Frans Grönlund

Personal information
- Date of birth: 26 March 2000 (age 26)
- Place of birth: Finland
- Height: 1.88 m (6 ft 2 in)
- Position: Centre back

Team information
- Current team: ÅIFK

Youth career
- 0000–2018: Inter Turku

Senior career*
- Years: Team / Apps / (Gls)
- 2017–2018: Inter Turku II / 8 / (0)
- 2019: PIF / 23 / (5)
- 2020: IFK Mariehamn / 4 / (1)
- 2020–2022: PIF / 52 / (2)
- 2023–2024: SalPa / 44 / (1)
- 2025–: ÅIFK / 0 / (0)

= Frans Grönlund =

Finnish footballer (born 2000)

Frans Grönlund (born 26 March 2000) is a Finnish professional footballer who plays as a centre back for Åbo IFK.

==Club career==
Grönlund started football in Turun Nappulaliiga.
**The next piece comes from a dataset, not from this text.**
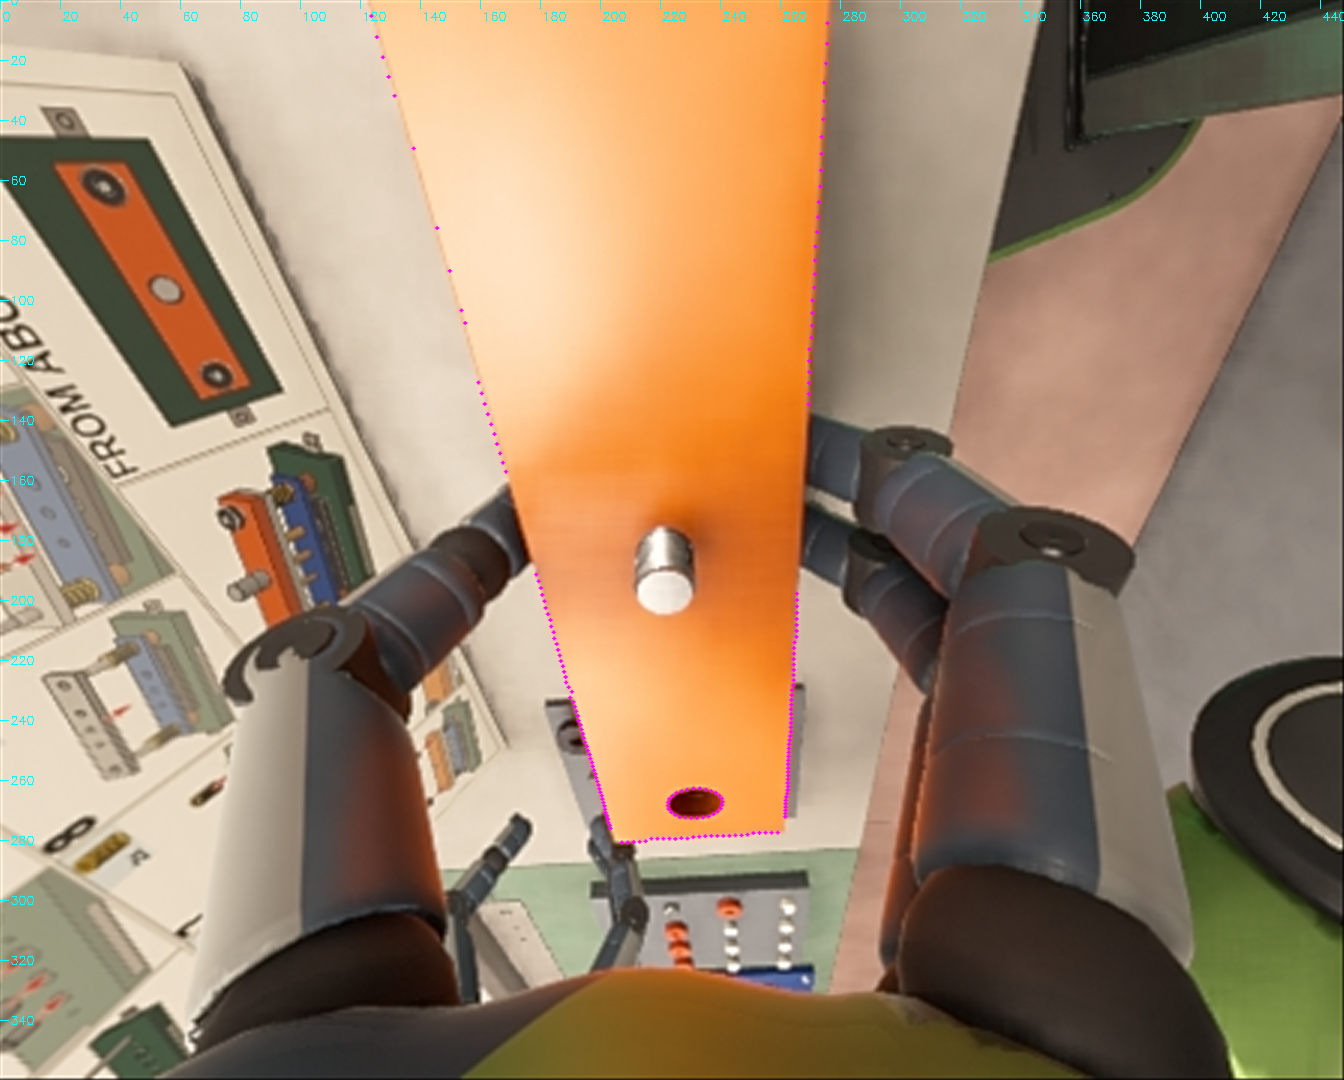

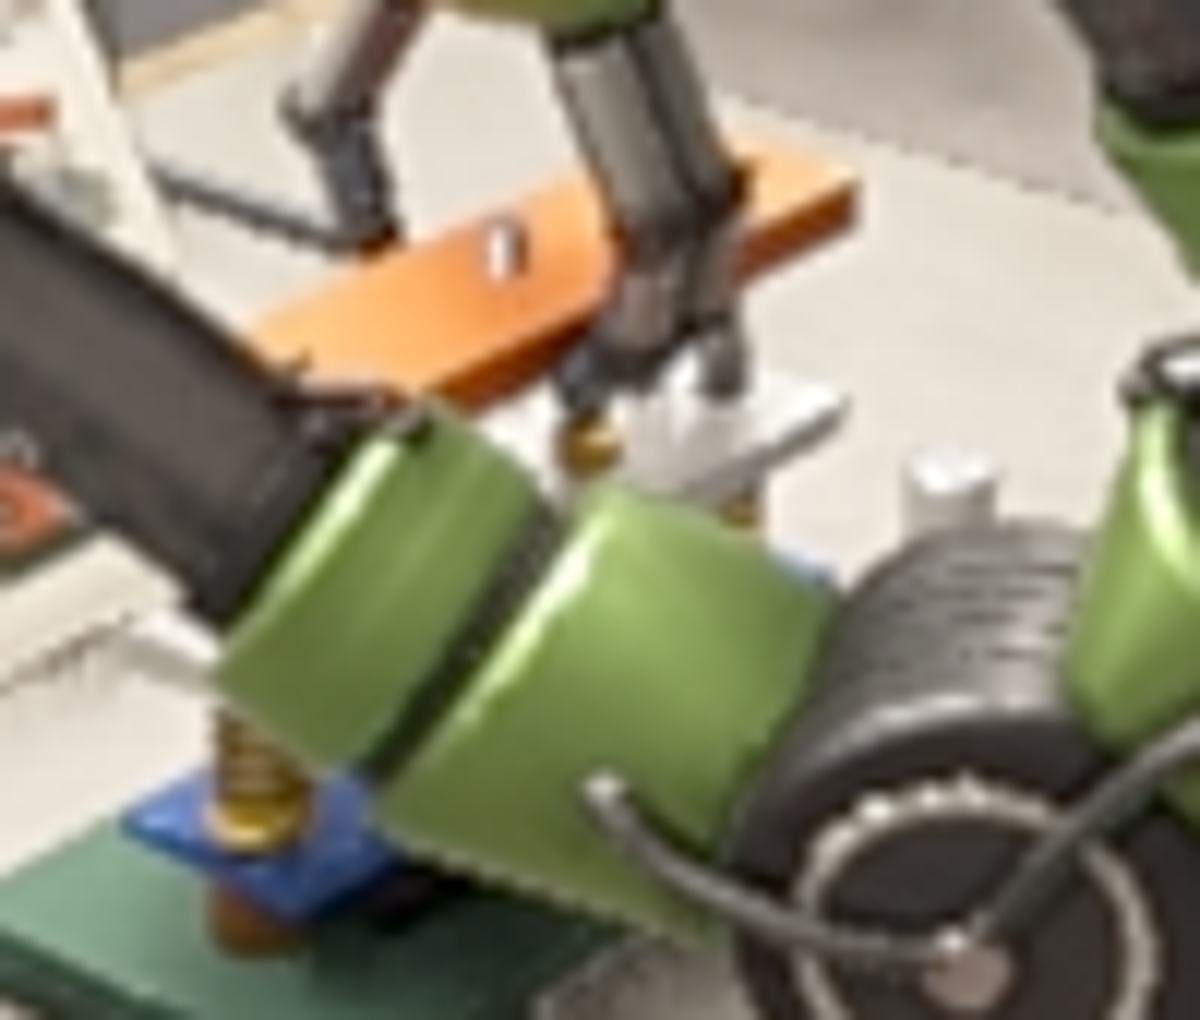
He played in the youth sector of Inter Turku, and made his senior debut with the club's reserve team in 2017. After one season with Pargas IF in 2019, he joined Veikkausliiga club IFK Mariehamn in January 2020. He returned to PIF in September.

Since 2023, he has played for Salon Palloilijat (SalPa) in Finnish second-tier.